Mariana Valente

Combinando pinturas, objetos do mundo real, imagens e coisas efêmeras em uma única obra, a colagem questiona diretamente a tendência de separar as belas-artes dos objetos do cotidiano.

Mariana Valente é uma artista visual e designer gráfica carioca que usa os recortes para ressignificar o mundo em que vive em projetos pessoais, exposições e intervenções artísticas. “Trabalho a colagem de forma manual, digital e cada vez mais tenho sentido vontade de explorar novos suportes com objetos garimpados. Amo a espontaneidade e a liberdade que a colagem proporciona”, conta a artista.

Quando era pequena, Mariana estudou numa escola onde vivia uma cabra. “Eu nunca tinha visto uma cabra de verdade e fiquei encantada. Comecei a levar comida de casa e passava o dia observando e alimentando a bichinha”, conta a artista. O cercado ficava atrás de um galpão onde aconteciam aulas de artes. Como Mariana passou a fazer visitas regulares ao local, o professor convenceu Mariana a participar das suas aulas. “Ele estava montando um projeto com sucata e eu fiquei fascinada com a transformação produzida por aquele trabalho. Foi a primeira vez que vi um material aparentemente sem valor ser ressignificado”, explica Mari. A partir daquele momento, ela passou a ficar atenta e em busca de possíveis ‘’achados’’ inesperados para colecionar e transformar.

Hoje em dia, a artista costuma frequentar sebos e feiras de antiguidade em busca de inspiração, livros, fotografias, correspondências e pequenos objetos de pessoas desconhecidas. “Acredito na carga emocional desses materiais esquecidos no tempo e tenho como tema de trabalho favorito a memória inventada e subjetividade feminina”, explica a artista que trabalha a colagem de forma manual e digital. 

O processo criativo da artista é muito intuitivo, desde a seleção do material, até a forma como recorta e procura os encaixes. “Gosto de não forçar muito a barra, mas às vezes um corte brusco é necessário. Tem colagens simples que levam semanas para terminar e colagens complexas que resolvo em poucas horas, ou seja: a colagem pulsa e tem vida própria. Gosto de acreditar que as imagens que escolho também me escolhem, a vida tem desses mistérios”, filosofa.

Quais artistas a inspiram? “Frida Kahlo e sua capacidade de transformar dor em beleza, Clarice Lispector e sua entrega à sensibilidade, Stanley Kubrick e sua dedicação com trabalho e estética, Bebel Franco com seu universo de cores fantásticas, Magritte e seus múltiplos sentidos, entre muitos outros criativos maravilhosos!” Falando em Clarice Lispector, o talento corre nas veias: Mariana é neta da famosa escritora.

E a sua obra já se uniu à da sua avó.

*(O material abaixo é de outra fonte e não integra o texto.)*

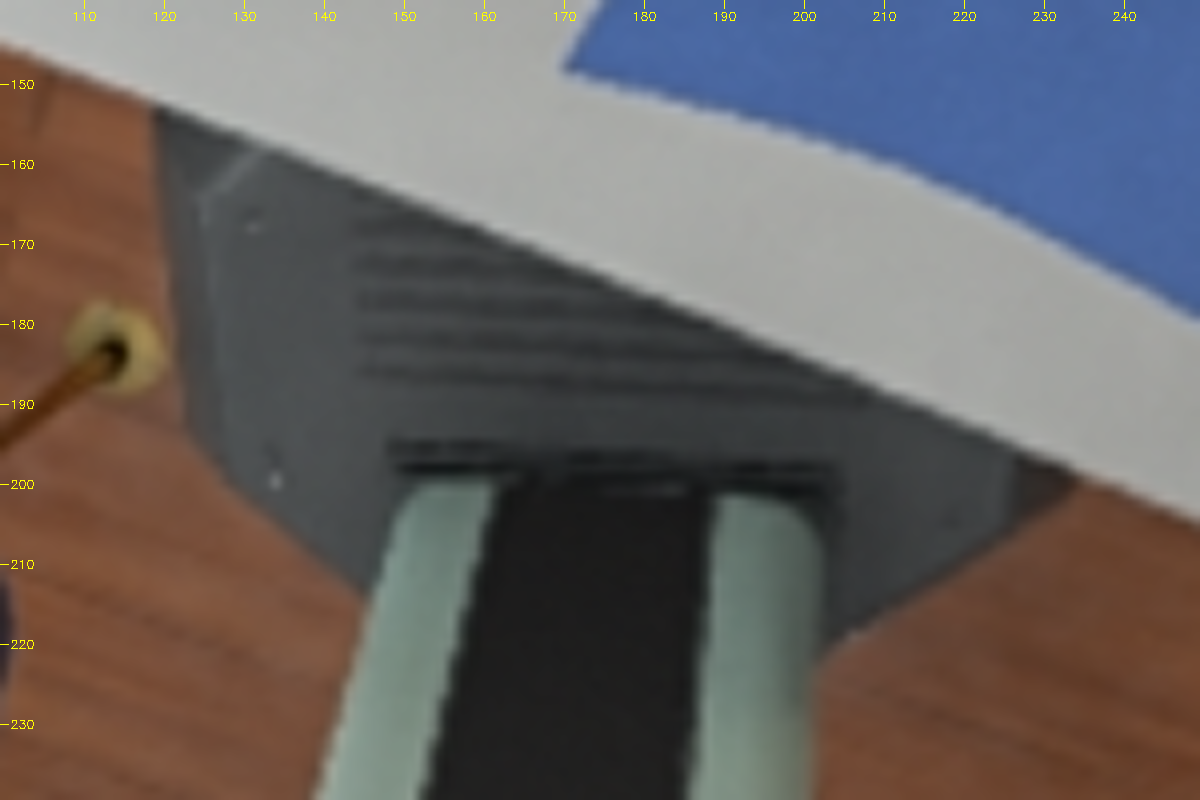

Em 2016 e 2017, a colagista criou ilustrações para o relançamento de dois livros célebres de Clarice Lispector: A paixão segundo G.H. e A mulher que matou os peixes. O segundo livro trouxe inclusive a reprodução da dedicatória que a autora fez aos filhos e aos netos ainda não nascidos. De acordo com Mariana, essas ilustrações nasceram a partir de colagens afetivas, “materiais nostálgicos que são relíquias carregadas de história e afeto”. O trabalho é belíssimo!

Quando perguntada sobre a diferença entre trabalhar com a produção de objetos, produção expositiva e projetos gráficos, a artista explica que a maior diferença está no suporte onde o trabalho acontece, mas que o processo para qualquer novo projeto é mais ou menos o mesmo. “Se eu já tenho uma ideia do que quero fazer, saio em busca do material (manual ou digital), seleciono as imagens, em seguida entra o processo de recorte e busca pelos encaixes. Sempre fotografo essa parte do processo, porque me ajuda a perceber espaços e falhas a corrigir. A última fase é colar e unir as partes. Mas normalmente os encaixes claricianos me tomam mais tempo”

Mariana acredita que o trabalho artístico é uma necessidade básica para todos aqueles que sentem muito. “A nossa existência, as questões da feminilidade, as perguntas sem respostas e os medos silenciosos são fontes inesgotáveis de inspiração. Apesar de não imprimir no meu trabalho, tenho tendência a flertar com questões do inconsciente. Acho que podemos aprender bastante com o desconforto existencial, pode ser saudável se for transformado em trabalho”. 

Atualmente, Mariana oferece oficinas de colagem para organizar e dividir suas investigações colagísticas em São Paulo, onde vive. Como dica para artistas que querem ingressar  na arte da colagem, Mariana é direta: “Transforme suas inquietudes em trabalho. Se permita ser imperfeita, ter medos e incertezas. Na arte não existe certo e errado, existe o que você escolhe ou autoriza deixar sair”. Arte é isso!